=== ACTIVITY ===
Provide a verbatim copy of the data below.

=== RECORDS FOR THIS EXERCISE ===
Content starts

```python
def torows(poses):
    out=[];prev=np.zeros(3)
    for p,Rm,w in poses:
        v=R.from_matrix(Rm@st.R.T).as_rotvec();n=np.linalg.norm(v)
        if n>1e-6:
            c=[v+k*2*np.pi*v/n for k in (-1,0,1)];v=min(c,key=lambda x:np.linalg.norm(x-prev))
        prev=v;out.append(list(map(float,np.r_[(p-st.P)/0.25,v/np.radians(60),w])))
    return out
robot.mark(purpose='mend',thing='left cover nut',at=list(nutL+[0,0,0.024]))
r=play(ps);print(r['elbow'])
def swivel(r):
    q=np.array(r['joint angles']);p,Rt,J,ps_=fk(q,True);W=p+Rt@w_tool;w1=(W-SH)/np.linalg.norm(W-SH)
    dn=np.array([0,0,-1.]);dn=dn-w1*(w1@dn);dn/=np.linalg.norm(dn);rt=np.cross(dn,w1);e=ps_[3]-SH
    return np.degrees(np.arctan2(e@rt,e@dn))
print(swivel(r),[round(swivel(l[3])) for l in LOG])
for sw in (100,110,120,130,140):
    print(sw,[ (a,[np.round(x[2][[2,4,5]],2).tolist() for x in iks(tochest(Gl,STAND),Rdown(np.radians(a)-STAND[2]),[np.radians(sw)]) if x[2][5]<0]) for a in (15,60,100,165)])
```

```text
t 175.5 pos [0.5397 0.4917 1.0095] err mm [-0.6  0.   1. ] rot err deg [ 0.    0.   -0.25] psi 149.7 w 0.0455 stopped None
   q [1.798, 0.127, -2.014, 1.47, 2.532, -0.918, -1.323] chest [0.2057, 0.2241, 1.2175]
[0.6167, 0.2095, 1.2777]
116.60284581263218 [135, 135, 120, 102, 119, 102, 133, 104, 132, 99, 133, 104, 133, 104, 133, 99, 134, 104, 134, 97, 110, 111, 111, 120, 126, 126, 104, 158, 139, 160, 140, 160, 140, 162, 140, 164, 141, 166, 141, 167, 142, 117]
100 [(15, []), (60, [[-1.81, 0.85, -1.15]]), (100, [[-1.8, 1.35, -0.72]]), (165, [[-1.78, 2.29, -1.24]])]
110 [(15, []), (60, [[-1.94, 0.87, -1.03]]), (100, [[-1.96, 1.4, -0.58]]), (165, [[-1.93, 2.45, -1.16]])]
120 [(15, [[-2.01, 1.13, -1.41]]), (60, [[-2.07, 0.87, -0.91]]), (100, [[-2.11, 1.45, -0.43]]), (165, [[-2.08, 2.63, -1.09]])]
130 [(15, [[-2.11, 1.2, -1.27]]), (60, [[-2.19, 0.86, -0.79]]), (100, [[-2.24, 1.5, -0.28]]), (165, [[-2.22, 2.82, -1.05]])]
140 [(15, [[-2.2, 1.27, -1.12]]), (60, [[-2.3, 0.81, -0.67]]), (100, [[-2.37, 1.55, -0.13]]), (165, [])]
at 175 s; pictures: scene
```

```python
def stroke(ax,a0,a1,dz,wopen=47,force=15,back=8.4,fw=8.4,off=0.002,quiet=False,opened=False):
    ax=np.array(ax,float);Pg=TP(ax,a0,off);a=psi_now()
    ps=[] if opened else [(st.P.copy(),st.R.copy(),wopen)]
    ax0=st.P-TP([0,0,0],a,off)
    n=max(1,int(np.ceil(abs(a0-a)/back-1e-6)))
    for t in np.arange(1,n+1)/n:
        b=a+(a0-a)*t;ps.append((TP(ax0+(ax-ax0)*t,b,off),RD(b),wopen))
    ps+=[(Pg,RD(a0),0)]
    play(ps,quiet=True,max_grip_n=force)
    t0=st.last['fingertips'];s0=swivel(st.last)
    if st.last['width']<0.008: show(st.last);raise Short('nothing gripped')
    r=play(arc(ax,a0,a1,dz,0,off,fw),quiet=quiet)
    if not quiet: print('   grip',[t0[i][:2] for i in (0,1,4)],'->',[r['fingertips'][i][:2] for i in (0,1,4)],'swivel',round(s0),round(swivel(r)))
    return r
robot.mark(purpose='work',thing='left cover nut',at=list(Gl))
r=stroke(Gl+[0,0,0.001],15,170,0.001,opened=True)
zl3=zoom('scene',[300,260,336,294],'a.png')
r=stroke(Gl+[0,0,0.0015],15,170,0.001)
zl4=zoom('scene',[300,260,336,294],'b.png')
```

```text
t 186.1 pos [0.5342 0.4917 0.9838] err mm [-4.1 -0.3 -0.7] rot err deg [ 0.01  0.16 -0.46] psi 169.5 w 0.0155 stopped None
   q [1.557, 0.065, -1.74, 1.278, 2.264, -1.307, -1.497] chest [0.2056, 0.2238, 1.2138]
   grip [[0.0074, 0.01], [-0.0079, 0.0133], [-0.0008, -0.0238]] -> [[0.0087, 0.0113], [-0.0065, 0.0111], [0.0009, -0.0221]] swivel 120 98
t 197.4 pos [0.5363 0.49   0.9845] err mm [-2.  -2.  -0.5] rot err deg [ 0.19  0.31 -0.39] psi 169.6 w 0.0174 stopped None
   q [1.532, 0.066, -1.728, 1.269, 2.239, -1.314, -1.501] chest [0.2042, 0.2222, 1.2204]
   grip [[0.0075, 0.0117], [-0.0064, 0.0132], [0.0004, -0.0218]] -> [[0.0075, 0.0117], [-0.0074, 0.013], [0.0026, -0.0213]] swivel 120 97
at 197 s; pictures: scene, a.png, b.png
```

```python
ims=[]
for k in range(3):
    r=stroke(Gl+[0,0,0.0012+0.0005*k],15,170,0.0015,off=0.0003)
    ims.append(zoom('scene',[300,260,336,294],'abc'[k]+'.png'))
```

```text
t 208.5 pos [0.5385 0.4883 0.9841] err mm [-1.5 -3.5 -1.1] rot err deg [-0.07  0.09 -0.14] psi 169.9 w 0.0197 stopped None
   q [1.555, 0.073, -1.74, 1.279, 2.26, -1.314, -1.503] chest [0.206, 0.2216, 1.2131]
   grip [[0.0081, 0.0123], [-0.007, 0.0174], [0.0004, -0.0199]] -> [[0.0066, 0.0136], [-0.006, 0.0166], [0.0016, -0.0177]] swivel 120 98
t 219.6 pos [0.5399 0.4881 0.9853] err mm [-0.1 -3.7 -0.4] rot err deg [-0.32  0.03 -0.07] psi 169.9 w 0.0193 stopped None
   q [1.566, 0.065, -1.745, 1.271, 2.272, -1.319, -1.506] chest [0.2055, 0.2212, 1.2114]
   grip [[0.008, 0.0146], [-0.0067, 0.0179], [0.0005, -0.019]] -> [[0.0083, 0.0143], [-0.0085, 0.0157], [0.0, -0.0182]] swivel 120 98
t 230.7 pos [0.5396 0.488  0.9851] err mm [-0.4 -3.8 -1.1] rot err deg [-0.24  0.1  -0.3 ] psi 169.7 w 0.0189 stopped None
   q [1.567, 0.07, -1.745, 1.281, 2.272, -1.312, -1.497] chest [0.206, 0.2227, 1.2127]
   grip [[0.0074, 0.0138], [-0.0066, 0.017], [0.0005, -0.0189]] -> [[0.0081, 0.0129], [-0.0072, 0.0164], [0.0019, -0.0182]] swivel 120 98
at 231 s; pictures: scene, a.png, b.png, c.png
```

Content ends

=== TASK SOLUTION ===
```python
def torows(poses):
    out=[];prev=np.zeros(3)
    for p,Rm,w in poses:
        v=R.from_matrix(Rm@st.R.T).as_rotvec();n=np.linalg.norm(v)
        if n>1e-6:
            c=[v+k*2*np.pi*v/n for k in (-1,0,1)];v=min(c,key=lambda x:np.linalg.norm(x-prev))
        prev=v;out.append(list(map(float,np.r_[(p-st.P)/0.25,v/np.radians(60),w])))
    return out
robot.mark(purpose='mend',thing='left cover nut',at=list(nutL+[0,0,0.024]))
r=play(ps);print(r['elbow'])
def swivel(r):
    q=np.array(r['joint angles']);p,Rt,J,ps_=fk(q,True);W=p+Rt@w_tool;w1=(W-SH)/np.linalg.norm(W-SH)
    dn=np.array([0,0,-1.]);dn=dn-w1*(w1@dn);dn/=np.linalg.norm(dn);rt=np.cross(dn,w1);e=ps_[3]-SH
    return np.degrees(np.arctan2(e@rt,e@dn))
print(swivel(r),[round(swivel(l[3])) for l in LOG])
for sw in (100,110,120,130,140):
    print(sw,[ (a,[np.round(x[2][[2,4,5]],2).tolist() for x in iks(tochest(Gl,STAND),Rdown(np.radians(a)-STAND[2]),[np.radians(sw)]) if x[2][5]<0]) for a in (15,60,100,165)])
```

```text
t 175.5 pos [0.5397 0.4917 1.0095] err mm [-0.6  0.   1. ] rot err deg [ 0.    0.   -0.25] psi 149.7 w 0.0455 stopped None
   q [1.798, 0.127, -2.014, 1.47, 2.532, -0.918, -1.323] chest [0.2057, 0.2241, 1.2175]
[0.6167, 0.2095, 1.2777]
116.60284581263218 [135, 135, 120, 102, 119, 102, 133, 104, 132, 99, 133, 104, 133, 104, 133, 99, 134, 104, 134, 97, 110, 111, 111, 120, 126, 126, 104, 158, 139, 160, 140, 160, 140, 162, 140, 164, 141, 166, 141, 167, 142, 117]
100 [(15, []), (60, [[-1.81, 0.85, -1.15]]), (100, [[-1.8, 1.35, -0.72]]), (165, [[-1.78, 2.29, -1.24]])]
110 [(15, []), (60, [[-1.94, 0.87, -1.03]]), (100, [[-1.96, 1.4, -0.58]]), (165, [[-1.93, 2.45, -1.16]])]
120 [(15, [[-2.01, 1.13, -1.41]]), (60, [[-2.07, 0.87, -0.91]]), (100, [[-2.11, 1.45, -0.43]]), (165, [[-2.08, 2.63, -1.09]])]
130 [(15, [[-2.11, 1.2, -1.27]]), (60, [[-2.19, 0.86, -0.79]]), (100, [[-2.24, 1.5, -0.28]]), (165, [[-2.22, 2.82, -1.05]])]
140 [(15, [[-2.2, 1.27, -1.12]]), (60, [[-2.3, 0.81, -0.67]]), (100, [[-2.37, 1.55, -0.13]]), (165, [])]
at 175 s; pictures: scene
```

```python
def stroke(ax,a0,a1,dz,wopen=47,force=15,back=8.4,fw=8.4,off=0.002,quiet=False,opened=False):
    ax=np.array(ax,float);Pg=TP(ax,a0,off);a=psi_now()
    ps=[] if opened else [(st.P.copy(),st.R.copy(),wopen)]
    ax0=st.P-TP([0,0,0],a,off)
    n=max(1,int(np.ceil(abs(a0-a)/back-1e-6)))
    for t in np.arange(1,n+1)/n:
        b=a+(a0-a)*t;ps.append((TP(ax0+(ax-ax0)*t,b,off),RD(b),wopen))
    ps+=[(Pg,RD(a0),0)]
    play(ps,quiet=True,max_grip_n=force)
    t0=st.last['fingertips'];s0=swivel(st.last)
    if st.last['width']<0.008: show(st.last);raise Short('nothing gripped')
    r=play(arc(ax,a0,a1,dz,0,off,fw),quiet=quiet)
    if not quiet: print('   grip',[t0[i][:2] for i in (0,1,4)],'->',[r['fingertips'][i][:2] for i in (0,1,4)],'swivel',round(s0),round(swivel(r)))
    return r
robot.mark(purpose='work',thing='left cover nut',at=list(Gl))
r=stroke(Gl+[0,0,0.001],15,170,0.001,opened=True)
zl3=zoom('scene',[300,260,336,294],'a.png')
r=stroke(Gl+[0,0,0.0015],15,170,0.001)
zl4=zoom('scene',[300,260,336,294],'b.png')
```

```text
t 186.1 pos [0.5342 0.4917 0.9838] err mm [-4.1 -0.3 -0.7] rot err deg [ 0.01  0.16 -0.46] psi 169.5 w 0.0155 stopped None
   q [1.557, 0.065, -1.74, 1.278, 2.264, -1.307, -1.497] chest [0.2056, 0.2238, 1.2138]
   grip [[0.0074, 0.01], [-0.0079, 0.0133], [-0.0008, -0.0238]] -> [[0.0087, 0.0113], [-0.0065, 0.0111], [0.0009, -0.0221]] swivel 120 98
t 197.4 pos [0.5363 0.49   0.9845] err mm [-2.  -2.  -0.5] rot err deg [ 0.19  0.31 -0.39] psi 169.6 w 0.0174 stopped None
   q [1.532, 0.066, -1.728, 1.269, 2.239, -1.314, -1.501] chest [0.2042, 0.2222, 1.2204]
   grip [[0.0075, 0.0117], [-0.0064, 0.0132], [0.0004, -0.0218]] -> [[0.0075, 0.0117], [-0.0074, 0.013], [0.0026, -0.0213]] swivel 120 97
at 197 s; pictures: scene, a.png, b.png
```

```python
ims=[]
for k in range(3):
    r=stroke(Gl+[0,0,0.0012+0.0005*k],15,170,0.0015,off=0.0003)
    ims.append(zoom('scene',[300,260,336,294],'abc'[k]+'.png'))
```

```text
t 208.5 pos [0.5385 0.4883 0.9841] err mm [-1.5 -3.5 -1.1] rot err deg [-0.07  0.09 -0.14] psi 169.9 w 0.0197 stopped None
   q [1.555, 0.073, -1.74, 1.279, 2.26, -1.314, -1.503] chest [0.206, 0.2216, 1.2131]
   grip [[0.0081, 0.0123], [-0.007, 0.0174], [0.0004, -0.0199]] -> [[0.0066, 0.0136], [-0.006, 0.0166], [0.0016, -0.0177]] swivel 120 98
t 219.6 pos [0.5399 0.4881 0.9853] err mm [-0.1 -3.7 -0.4] rot err deg [-0.32  0.03 -0.07] psi 169.9 w 0.0193 stopped None
   q [1.566, 0.065, -1.745, 1.271, 2.272, -1.319, -1.506] chest [0.2055, 0.2212, 1.2114]
   grip [[0.008, 0.0146], [-0.0067, 0.0179], [0.0005, -0.019]] -> [[0.0083, 0.0143], [-0.0085, 0.0157], [0.0, -0.0182]] swivel 120 98
t 230.7 pos [0.5396 0.488  0.9851] err mm [-0.4 -3.8 -1.1] rot err deg [-0.24  0.1  -0.3 ] psi 169.7 w 0.0189 stopped None
   q [1.567, 0.07, -1.745, 1.281, 2.272, -1.312, -1.497] chest [0.206, 0.2227, 1.2127]
   grip [[0.0074, 0.0138], [-0.0066, 0.017], [0.0005, -0.0189]] -> [[0.0081, 0.0129], [-0.0072, 0.0164], [0.0019, -0.0182]] swivel 120 98
at 231 s; pictures: scene, a.png, b.png, c.png
```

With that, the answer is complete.